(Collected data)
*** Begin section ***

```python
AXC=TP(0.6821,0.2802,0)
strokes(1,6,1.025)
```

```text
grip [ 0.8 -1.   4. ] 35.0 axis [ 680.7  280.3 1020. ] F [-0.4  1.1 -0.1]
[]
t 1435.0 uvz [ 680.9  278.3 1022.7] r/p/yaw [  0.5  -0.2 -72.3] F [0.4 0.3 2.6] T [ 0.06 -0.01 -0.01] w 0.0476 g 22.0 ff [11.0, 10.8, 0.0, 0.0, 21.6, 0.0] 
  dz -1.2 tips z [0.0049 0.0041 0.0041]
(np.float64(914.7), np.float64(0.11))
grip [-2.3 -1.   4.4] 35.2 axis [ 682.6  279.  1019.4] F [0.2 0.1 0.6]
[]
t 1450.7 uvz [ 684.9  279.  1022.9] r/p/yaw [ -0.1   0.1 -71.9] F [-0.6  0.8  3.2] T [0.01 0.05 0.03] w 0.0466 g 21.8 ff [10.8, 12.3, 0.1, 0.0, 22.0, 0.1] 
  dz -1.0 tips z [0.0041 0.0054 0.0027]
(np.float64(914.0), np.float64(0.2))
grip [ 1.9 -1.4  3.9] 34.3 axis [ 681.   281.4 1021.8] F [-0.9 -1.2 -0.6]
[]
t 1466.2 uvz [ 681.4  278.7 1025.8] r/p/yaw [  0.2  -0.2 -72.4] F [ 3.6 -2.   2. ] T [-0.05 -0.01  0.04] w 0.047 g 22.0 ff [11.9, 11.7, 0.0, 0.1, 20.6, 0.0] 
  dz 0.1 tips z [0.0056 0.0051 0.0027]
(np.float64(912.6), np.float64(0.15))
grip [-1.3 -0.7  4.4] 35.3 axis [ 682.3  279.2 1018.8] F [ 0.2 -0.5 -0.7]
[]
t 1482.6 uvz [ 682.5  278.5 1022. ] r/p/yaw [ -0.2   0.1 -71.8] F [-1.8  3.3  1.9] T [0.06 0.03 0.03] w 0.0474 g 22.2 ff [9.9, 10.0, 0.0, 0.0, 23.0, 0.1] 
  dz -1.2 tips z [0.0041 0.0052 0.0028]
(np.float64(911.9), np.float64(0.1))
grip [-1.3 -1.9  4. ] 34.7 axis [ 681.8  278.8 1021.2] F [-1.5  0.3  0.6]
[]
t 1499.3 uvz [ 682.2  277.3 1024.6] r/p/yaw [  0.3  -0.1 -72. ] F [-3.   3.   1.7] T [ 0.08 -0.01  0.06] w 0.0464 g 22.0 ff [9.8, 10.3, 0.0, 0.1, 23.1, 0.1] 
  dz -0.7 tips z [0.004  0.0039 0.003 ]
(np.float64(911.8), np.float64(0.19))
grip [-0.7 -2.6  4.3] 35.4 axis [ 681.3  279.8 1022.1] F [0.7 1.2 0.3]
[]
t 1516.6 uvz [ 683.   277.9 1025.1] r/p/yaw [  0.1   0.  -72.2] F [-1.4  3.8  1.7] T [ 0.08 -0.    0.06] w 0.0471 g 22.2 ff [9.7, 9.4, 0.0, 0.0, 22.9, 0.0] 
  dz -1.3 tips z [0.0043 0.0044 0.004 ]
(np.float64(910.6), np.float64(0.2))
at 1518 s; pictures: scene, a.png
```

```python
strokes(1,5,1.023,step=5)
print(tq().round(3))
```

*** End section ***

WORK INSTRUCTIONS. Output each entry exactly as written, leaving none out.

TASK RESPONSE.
```python
AXC=TP(0.6821,0.2802,0)
strokes(1,6,1.025)
```

```text
grip [ 0.8 -1.   4. ] 35.0 axis [ 680.7  280.3 1020. ] F [-0.4  1.1 -0.1]
[]
t 1435.0 uvz [ 680.9  278.3 1022.7] r/p/yaw [  0.5  -0.2 -72.3] F [0.4 0.3 2.6] T [ 0.06 -0.01 -0.01] w 0.0476 g 22.0 ff [11.0, 10.8, 0.0, 0.0, 21.6, 0.0] 
  dz -1.2 tips z [0.0049 0.0041 0.0041]
(np.float64(914.7), np.float64(0.11))
grip [-2.3 -1.   4.4] 35.2 axis [ 682.6  279.  1019.4] F [0.2 0.1 0.6]
[]
t 1450.7 uvz [ 684.9  279.  1022.9] r/p/yaw [ -0.1   0.1 -71.9] F [-0.6  0.8  3.2] T [0.01 0.05 0.03] w 0.0466 g 21.8 ff [10.8, 12.3, 0.1, 0.0, 22.0, 0.1] 
  dz -1.0 tips z [0.0041 0.0054 0.0027]
(np.float64(914.0), np.float64(0.2))
grip [ 1.9 -1.4  3.9] 34.3 axis [ 681.   281.4 1021.8] F [-0.9 -1.2 -0.6]
[]
t 1466.2 uvz [ 681.4  278.7 1025.8] r/p/yaw [  0.2  -0.2 -72.4] F [ 3.6 -2.   2. ] T [-0.05 -0.01  0.04] w 0.047 g 22.0 ff [11.9, 11.7, 0.0, 0.1, 20.6, 0.0] 
  dz 0.1 tips z [0.0056 0.0051 0.0027]
(np.float64(912.6), np.float64(0.15))
grip [-1.3 -0.7  4.4] 35.3 axis [ 682.3  279.2 1018.8] F [ 0.2 -0.5 -0.7]
[]
t 1482.6 uvz [ 682.5  278.5 1022. ] r/p/yaw [ -0.2   0.1 -71.8] F [-1.8  3.3  1.9] T [0.06 0.03 0.03] w 0.0474 g 22.2 ff [9.9, 10.0, 0.0, 0.0, 23.0, 0.1] 
  dz -1.2 tips z [0.0041 0.0052 0.0028]
(np.float64(911.9), np.float64(0.1))
grip [-1.3 -1.9  4. ] 34.7 axis [ 681.8  278.8 1021.2] F [-1.5  0.3  0.6]
[]
t 1499.3 uvz [ 682.2  277.3 1024.6] r/p/yaw [  0.3  -0.1 -72. ] F [-3.   3.   1.7] T [ 0.08 -0.01  0.06] w 0.0464 g 22.0 ff [9.8, 10.3, 0.0, 0.1, 23.1, 0.1] 
  dz -0.7 tips z [0.004  0.0039 0.003 ]
(np.float64(911.8), np.float64(0.19))
grip [-0.7 -2.6  4.3] 35.4 axis [ 681.3  279.8 1022.1] F [0.7 1.2 0.3]
[]
t 1516.6 uvz [ 683.   277.9 1025.1] r/p/yaw [  0.1   0.  -72.2] F [-1.4  3.8  1.7] T [ 0.08 -0.    0.06] w 0.0471 g 22.2 ff [9.7, 9.4, 0.0, 0.0, 22.9, 0.0] 
  dz -1.3 tips z [0.0043 0.0044 0.004 ]
(np.float64(910.6), np.float64(0.2))
at 1518 s; pictures: scene, a.png
```

```python
strokes(1,5,1.023,step=5)
print(tq().round(3))
```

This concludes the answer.